Sampai di Kanada mereka akhirnya dibawa ke Saint Raymond dimana mereka akan tinggal. Alif kebagian Franc sebagai homologuenya dan Ferdinand dan Mona sebagai orangtua angkatnya. Sejak itu pula, rasa kekeluargaan langsung timbul diantara mereka. Franc dan Alif juga kebagian tugas di Stasiun TV local Saint Raymond. Sehingga untuk memuluskan rencananya mendapatkan medali, mereka memutuskan untuk mewawancarai secara ekslusif tokoh referendum Kanada. Namun rencananya tak berlangsung secara mulus. Selama 1 bulan penuh mereka mengalami penolakan dari tim suksenya.

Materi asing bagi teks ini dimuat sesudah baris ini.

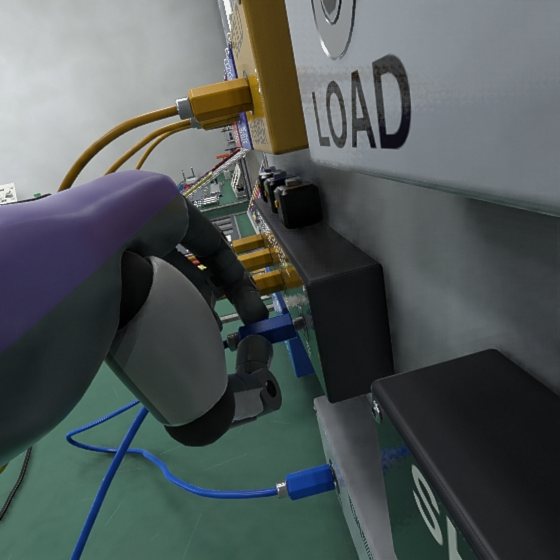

Akhirnya dengan semangat man shabara zhafira mereka berhasil mewawancarai tokoh referendum tersebut dan menyedot perhatian masyarakat dari Saint Raymond. Di hari pahlawan, para siswa pertukaran yang di komandoi oleh Rusdi mengadakan upacara di puncak tertinggi Saint Raymond. Mereka juga mengandakan festival budaya Indonesia. Festival berlangsung sangat meriah dan sukses, membuat headline Koran di Kanada semua membicarakan kemeriahannya. Di dalam acara itu pula disematkan medali kepada Alif dan Franc yang berhasil mewawancarai seorang tokoh referendum Kanada yang sangat terkenal. Akhirnya waktu pulang pun tiba. Meski berat tapi harus dilakukan. Akhirnya Alif balik ke Bandung membawa segala kenangannya di Kanada dan sekaligus membawa kebanggaan karena telah membanggakan Indonesia di mata dunia.